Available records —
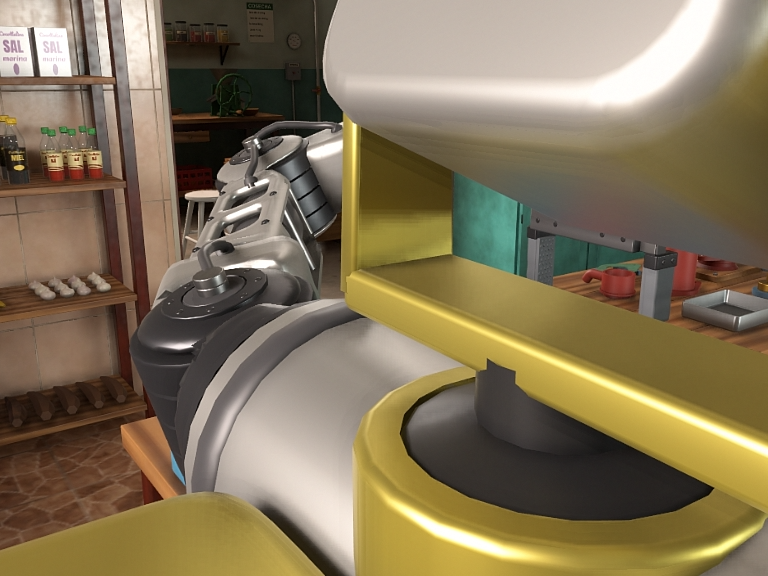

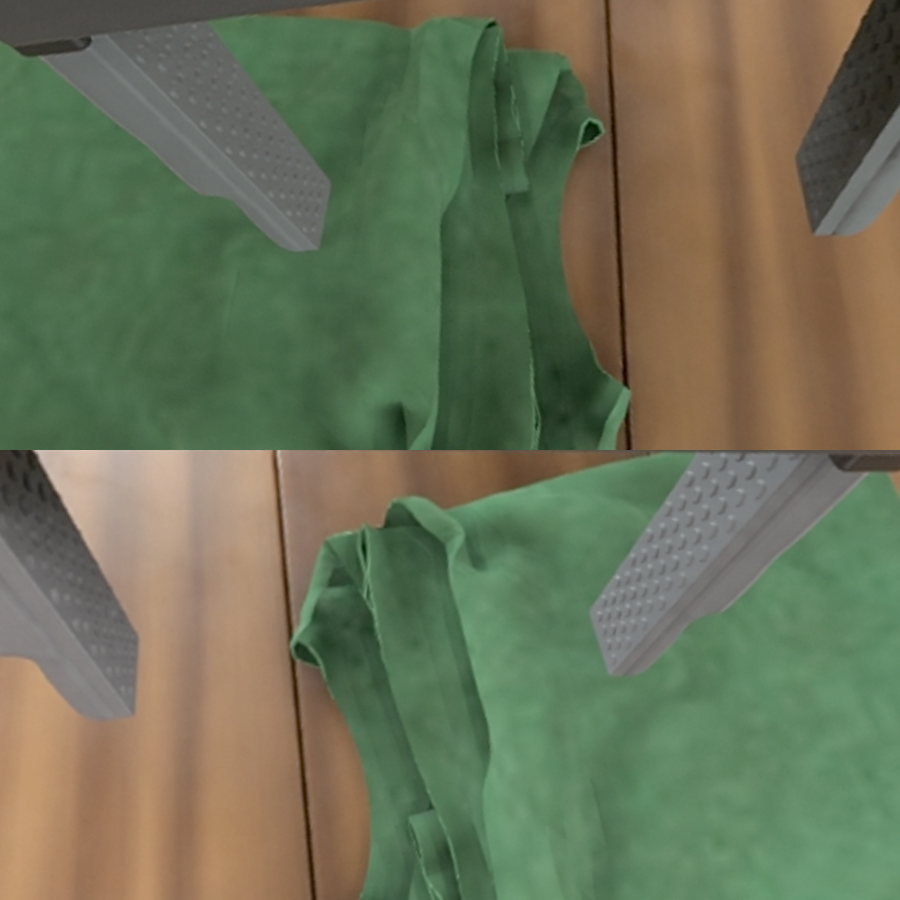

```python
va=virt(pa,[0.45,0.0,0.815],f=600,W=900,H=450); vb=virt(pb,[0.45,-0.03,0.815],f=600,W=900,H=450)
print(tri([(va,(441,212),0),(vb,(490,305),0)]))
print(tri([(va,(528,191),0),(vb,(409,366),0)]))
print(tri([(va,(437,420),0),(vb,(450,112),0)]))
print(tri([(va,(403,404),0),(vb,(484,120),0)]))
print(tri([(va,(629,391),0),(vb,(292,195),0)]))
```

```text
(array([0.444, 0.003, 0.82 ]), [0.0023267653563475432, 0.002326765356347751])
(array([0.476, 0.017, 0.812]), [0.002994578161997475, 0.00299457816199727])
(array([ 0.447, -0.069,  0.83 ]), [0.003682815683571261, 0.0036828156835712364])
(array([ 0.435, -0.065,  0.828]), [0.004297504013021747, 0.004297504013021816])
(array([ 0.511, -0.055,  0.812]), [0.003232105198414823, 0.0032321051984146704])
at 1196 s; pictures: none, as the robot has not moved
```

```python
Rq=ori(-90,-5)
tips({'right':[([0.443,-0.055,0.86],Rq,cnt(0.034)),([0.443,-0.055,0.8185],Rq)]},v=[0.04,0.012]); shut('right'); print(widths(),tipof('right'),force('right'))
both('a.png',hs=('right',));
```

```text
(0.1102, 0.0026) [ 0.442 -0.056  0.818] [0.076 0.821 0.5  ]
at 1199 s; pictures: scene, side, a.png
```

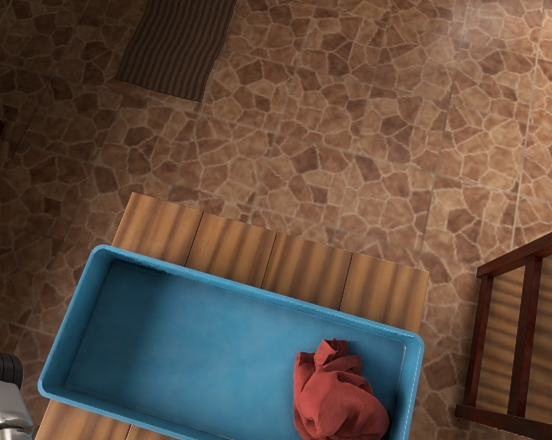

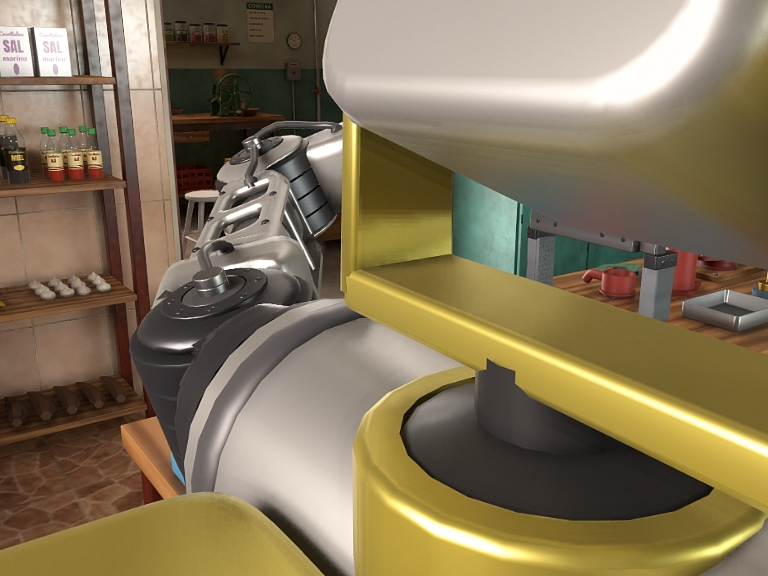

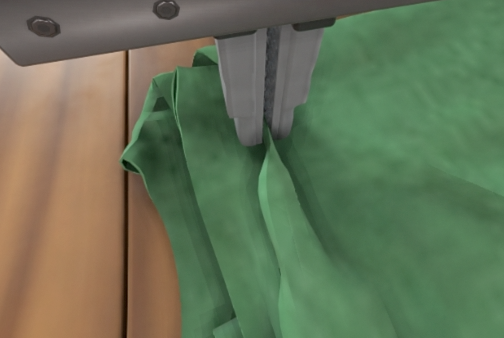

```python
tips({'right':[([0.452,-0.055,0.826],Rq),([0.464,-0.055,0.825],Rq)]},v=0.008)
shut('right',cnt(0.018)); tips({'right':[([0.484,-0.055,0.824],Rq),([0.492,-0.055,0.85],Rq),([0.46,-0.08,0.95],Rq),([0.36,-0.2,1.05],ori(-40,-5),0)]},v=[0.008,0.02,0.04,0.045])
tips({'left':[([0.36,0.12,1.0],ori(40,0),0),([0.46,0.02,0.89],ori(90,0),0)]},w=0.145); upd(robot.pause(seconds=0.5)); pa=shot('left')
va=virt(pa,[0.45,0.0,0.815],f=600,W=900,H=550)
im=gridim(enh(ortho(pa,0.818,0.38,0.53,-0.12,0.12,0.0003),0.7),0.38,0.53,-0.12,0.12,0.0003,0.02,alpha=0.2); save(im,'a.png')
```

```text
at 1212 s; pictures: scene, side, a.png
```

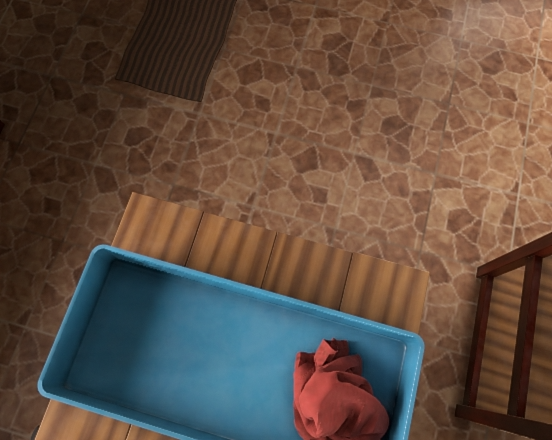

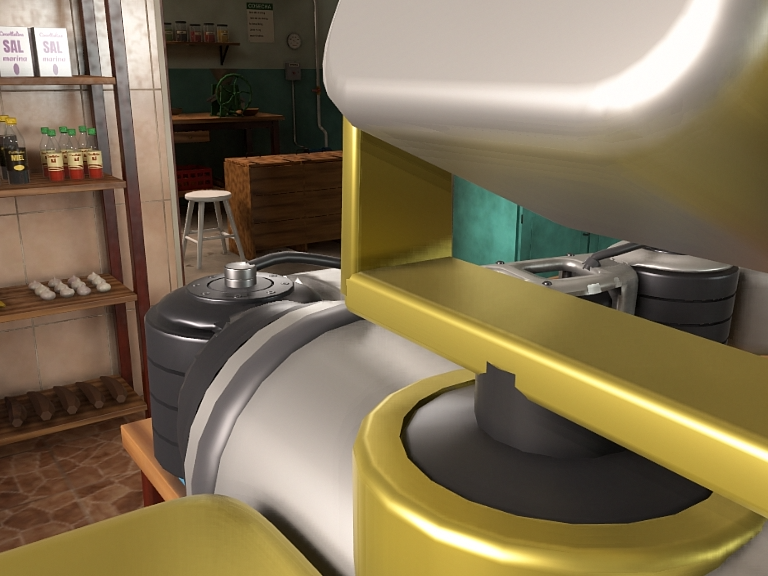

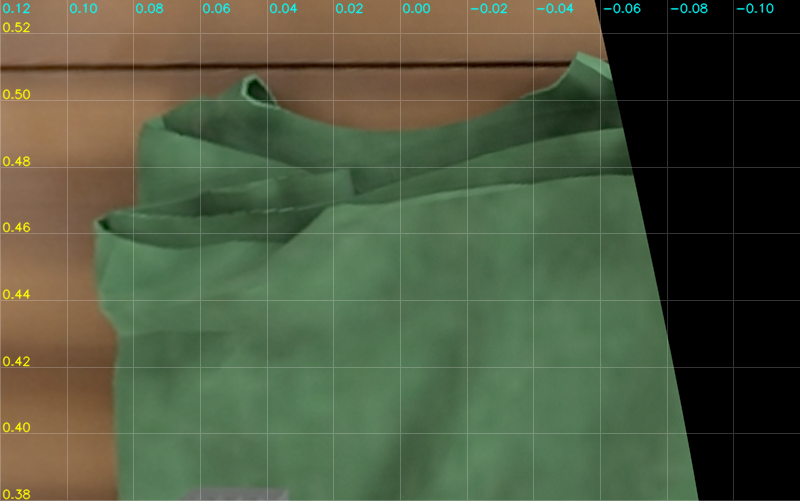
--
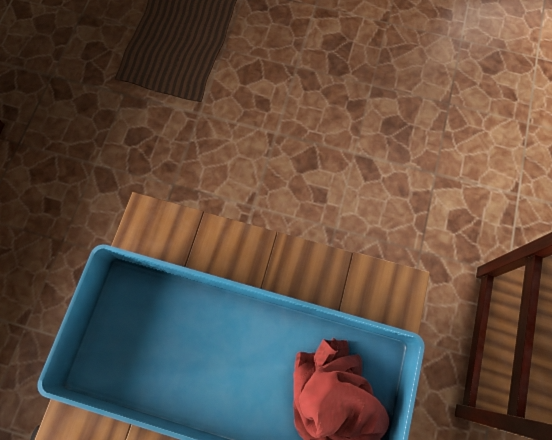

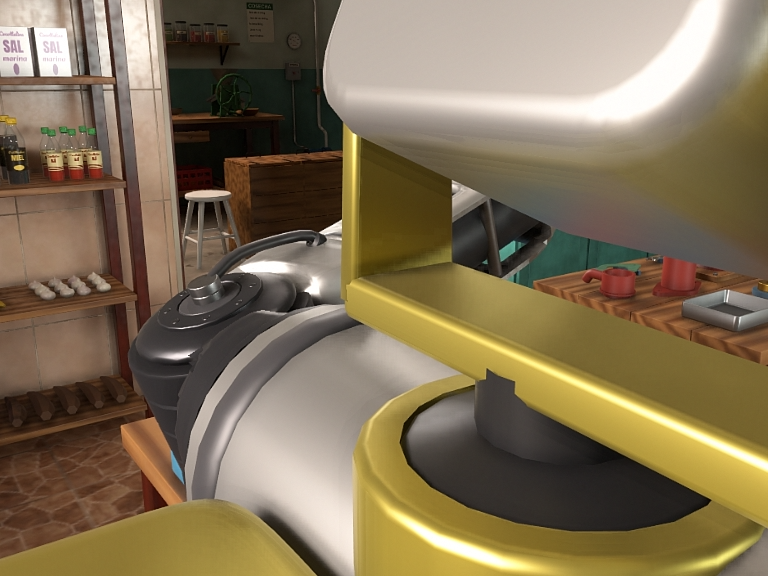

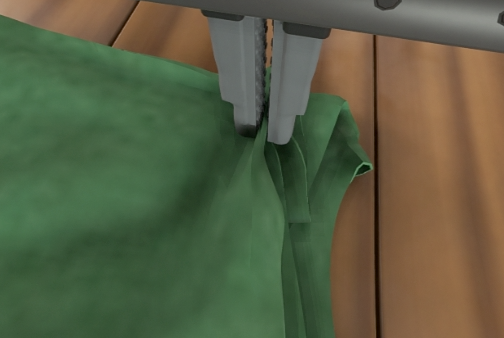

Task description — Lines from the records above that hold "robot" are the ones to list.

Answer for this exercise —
at 1196 s; pictures: none, as the robot has not moved
tips({'left':[([0.36,0.12,1.0],ori(40,0),0),([0.46,0.02,0.89],ori(90,0),0)]},w=0.145); upd(robot.pause(seconds=0.5)); pa=shot('left')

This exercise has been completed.